The media watch group FAIR (where I'm an associate) has performed a public service in the latest edition of its magazine Extra. The organization's activism director, Peter Hart, drew on FAIR's extensive research to assemble a sample of notable quotations from media cheerleading for the Iraq invasion.
One of the earliest quotes to merit special attention came from ace New York Times reporter – and chronic Pentagon promoter – Michael Gordon. In a CNN appearance on March 25, 2003, just a few days into the invasion, Gordon gave his easy blessing to the invaders' bombing of Iraqi TV.
Gordon cited "what I've seen of Iraqi television, with Saddam Hussein presenting propaganda to his people and showing off the Apache helicopter and claiming a farmer shot it down and trying to persuade his own public that he was really in charge, when we're trying to send the exact opposite message" – and so, the Times reporter went on, Iraqi TV was "an appropriate target."
Let's unpack Gordon's rationale for a military attack on Iraqi broadcasters: They presented propaganda to viewers, aired triumphal images, and touted the authority of the top man in the government, while an adversary was "trying to send the exact opposite message." By those standards, Iraqis would have been justified in targeting any one of the American cable news networks, most especially Fox News Channel.
Hart – who is author of the book The Oh Really? Factor: Unspinning Fox News Channel's Bill O'Reilly – includes some quotes from Fox in his collection of war-crazed statements from media.
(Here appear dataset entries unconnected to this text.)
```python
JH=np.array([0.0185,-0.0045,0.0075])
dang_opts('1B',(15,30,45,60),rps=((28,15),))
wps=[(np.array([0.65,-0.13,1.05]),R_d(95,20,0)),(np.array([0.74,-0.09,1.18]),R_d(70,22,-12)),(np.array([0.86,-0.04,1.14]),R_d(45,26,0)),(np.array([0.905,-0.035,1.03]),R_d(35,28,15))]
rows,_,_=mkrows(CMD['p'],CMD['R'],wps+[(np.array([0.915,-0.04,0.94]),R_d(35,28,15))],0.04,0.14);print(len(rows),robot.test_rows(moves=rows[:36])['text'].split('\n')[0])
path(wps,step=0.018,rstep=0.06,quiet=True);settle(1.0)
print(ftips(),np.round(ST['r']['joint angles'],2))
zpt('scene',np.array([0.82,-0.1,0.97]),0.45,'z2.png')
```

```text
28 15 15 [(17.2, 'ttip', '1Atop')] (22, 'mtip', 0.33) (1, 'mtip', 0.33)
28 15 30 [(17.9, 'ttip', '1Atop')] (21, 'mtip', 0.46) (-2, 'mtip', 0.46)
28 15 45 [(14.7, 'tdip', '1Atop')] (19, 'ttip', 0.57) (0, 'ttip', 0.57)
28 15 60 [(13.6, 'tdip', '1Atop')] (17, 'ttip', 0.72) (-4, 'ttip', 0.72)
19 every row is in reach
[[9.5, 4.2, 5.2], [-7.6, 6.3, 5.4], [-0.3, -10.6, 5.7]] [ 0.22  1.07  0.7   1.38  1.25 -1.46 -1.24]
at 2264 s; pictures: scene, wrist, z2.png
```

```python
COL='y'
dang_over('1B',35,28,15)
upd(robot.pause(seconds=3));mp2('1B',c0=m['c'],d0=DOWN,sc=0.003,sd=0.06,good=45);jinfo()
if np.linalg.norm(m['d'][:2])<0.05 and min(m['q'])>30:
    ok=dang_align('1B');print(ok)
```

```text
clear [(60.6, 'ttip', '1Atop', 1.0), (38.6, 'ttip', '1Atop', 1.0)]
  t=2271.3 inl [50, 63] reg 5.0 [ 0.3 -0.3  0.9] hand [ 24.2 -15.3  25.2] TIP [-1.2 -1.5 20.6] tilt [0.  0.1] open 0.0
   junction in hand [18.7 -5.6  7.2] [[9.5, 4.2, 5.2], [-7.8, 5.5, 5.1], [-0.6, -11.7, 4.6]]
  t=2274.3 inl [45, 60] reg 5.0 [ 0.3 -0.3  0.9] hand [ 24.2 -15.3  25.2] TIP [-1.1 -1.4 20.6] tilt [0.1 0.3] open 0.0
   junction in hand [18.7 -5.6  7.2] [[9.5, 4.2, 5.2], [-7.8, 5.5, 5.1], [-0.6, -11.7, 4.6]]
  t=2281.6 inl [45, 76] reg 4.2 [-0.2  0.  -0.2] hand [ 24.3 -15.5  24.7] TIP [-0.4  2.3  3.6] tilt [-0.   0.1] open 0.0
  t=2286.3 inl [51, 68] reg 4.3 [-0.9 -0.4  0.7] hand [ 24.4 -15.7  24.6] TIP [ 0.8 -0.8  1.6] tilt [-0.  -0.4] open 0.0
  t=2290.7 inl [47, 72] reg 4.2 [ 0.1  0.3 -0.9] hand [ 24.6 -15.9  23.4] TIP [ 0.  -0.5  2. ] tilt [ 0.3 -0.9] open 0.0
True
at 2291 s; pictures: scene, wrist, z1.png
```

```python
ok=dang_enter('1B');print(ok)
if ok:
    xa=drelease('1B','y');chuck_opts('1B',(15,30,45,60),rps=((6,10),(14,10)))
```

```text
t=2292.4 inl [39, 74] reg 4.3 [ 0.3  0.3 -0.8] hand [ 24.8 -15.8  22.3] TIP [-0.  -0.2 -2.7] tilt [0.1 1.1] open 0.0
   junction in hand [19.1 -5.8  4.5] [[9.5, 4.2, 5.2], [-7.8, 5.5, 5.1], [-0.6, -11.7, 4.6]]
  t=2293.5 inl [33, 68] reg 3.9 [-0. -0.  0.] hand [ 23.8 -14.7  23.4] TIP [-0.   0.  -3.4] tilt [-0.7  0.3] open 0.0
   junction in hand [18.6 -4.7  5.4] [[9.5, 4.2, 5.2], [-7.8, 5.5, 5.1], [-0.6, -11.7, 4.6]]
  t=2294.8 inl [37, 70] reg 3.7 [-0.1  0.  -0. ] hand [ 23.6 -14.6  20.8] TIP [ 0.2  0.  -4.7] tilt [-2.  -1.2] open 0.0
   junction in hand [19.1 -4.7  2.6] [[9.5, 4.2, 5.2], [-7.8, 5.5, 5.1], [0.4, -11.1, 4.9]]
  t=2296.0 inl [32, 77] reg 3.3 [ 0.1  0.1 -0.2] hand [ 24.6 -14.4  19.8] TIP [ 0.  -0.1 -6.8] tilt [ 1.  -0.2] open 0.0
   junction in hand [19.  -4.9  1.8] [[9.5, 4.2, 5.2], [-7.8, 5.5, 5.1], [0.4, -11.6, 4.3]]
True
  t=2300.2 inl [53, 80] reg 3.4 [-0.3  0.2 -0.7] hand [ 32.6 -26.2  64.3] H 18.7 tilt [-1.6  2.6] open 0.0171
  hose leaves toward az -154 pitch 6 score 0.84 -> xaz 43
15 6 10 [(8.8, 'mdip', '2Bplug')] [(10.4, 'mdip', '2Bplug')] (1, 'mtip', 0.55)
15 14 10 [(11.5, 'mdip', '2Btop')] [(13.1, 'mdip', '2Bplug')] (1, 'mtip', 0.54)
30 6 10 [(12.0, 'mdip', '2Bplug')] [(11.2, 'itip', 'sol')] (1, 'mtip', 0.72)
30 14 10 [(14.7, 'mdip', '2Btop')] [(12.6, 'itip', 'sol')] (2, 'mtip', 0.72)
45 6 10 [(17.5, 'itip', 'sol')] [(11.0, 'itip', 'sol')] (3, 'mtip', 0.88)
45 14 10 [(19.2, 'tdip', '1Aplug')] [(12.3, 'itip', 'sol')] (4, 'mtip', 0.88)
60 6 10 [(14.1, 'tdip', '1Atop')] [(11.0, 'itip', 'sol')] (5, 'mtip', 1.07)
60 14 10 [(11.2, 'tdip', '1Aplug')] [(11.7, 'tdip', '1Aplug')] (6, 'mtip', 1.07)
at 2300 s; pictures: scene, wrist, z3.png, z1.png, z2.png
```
For instance, soon after the invasion began, Fox News commentator Fred Barnes declared: "The American public knows how important this war is, and is not as casualty sensitive as the weenies in the American press are." (Unsurpassed bravery is a common denominator of rabid hawks in stateside TV studios.) But many of Hart's examples are from U.S. media outlets with reputations for judicious professional journalism.
On NBC News, Brian Williams was singing from the choir book provided by U.S. officials. "They are calling this the cleanest war in all of military history," Williams said on April 2, 2003. "They stress they're fighting a regime and not the people, using smart bombs, not dumb, older munitions. But there have been and will be accidents. … And there's a new weapon in this war: Arab media, especially al-Jazeera. It's on all the time, and unlike American media, it hardly reflects the Pentagon line. Its critics say it accentuates civilian casualties and provokes outrage on the Arab street."
The next day, on the same network, Williams' colleague Katie Couric was more succinct in her fawning. Viewers of the Today program listened as she interviewed a U.S. military official and exclaimed: "Thank you for coming on the show. And I want to add, I think the Special Forces rock!"
A week later, on MSNBC, the hardballer Chris Matthews was swept up in beach-ball euphoria as America's armed forces toppled the Saddam regime. "We're all neocons now," Matthews exulted.
At the start of May 2003, when President Bush zoomed onto an aircraft carrier and stood near a "Mission Accomplished" banner, Lou Dobbs was quick to tell CNN viewers: "He looked like an alternatively commander in chief, rock star, movie star, and one of the guys."
On the same day, journalist Matthews assumed the royal "we" – and, in the opportunistic process, blew with the prevailing wind. "We're proud of our president," he said. "Americans love having a guy as president, a guy who has a little swagger, who's physical, who's not a complicated guy like Clinton or even like Dukakis or Mondale, all those guys, McGovern. They want a guy who's president. Women like a guy who's president. Check it out. The women like this war. I think we like having a hero as our president. It's simple." All too simple.
Perhaps no journalist was more shameless in echoing President Bush's fatuous claims about the invasion than Christopher Hitchens.
"Many Iraqis can hear me tonight in a translated radio broadcast, and I have a message for them: If we must begin a military campaign, it will be directed against the lawless men who rule your country and not against you," Bush said on March 17, 2003.
The next day, Hitchens came out with an essay declaring that "the Defense Department has evolved highly selective and accurate munitions that can sharply reduce the need to take or receive casualties. The predictions of widespread mayhem turned out to be false last time – when the weapons [in the Gulf War] were nothing like so accurate." And, Hitchens proclaimed, "it can now be proposed as a practical matter that one is able to fight against a regime and not a people or a nation."
More than four years – and at least several hundred thousand Iraqi civilian deaths – later, the most reliable epidemiology available confirms that those claims were more than misleading. They were fundamentally out of touch with human reality.
If you had engaged in such cheerleading for the launch of the Iraq war in early 2003, by now you might also be eager to change the subject and argue about God.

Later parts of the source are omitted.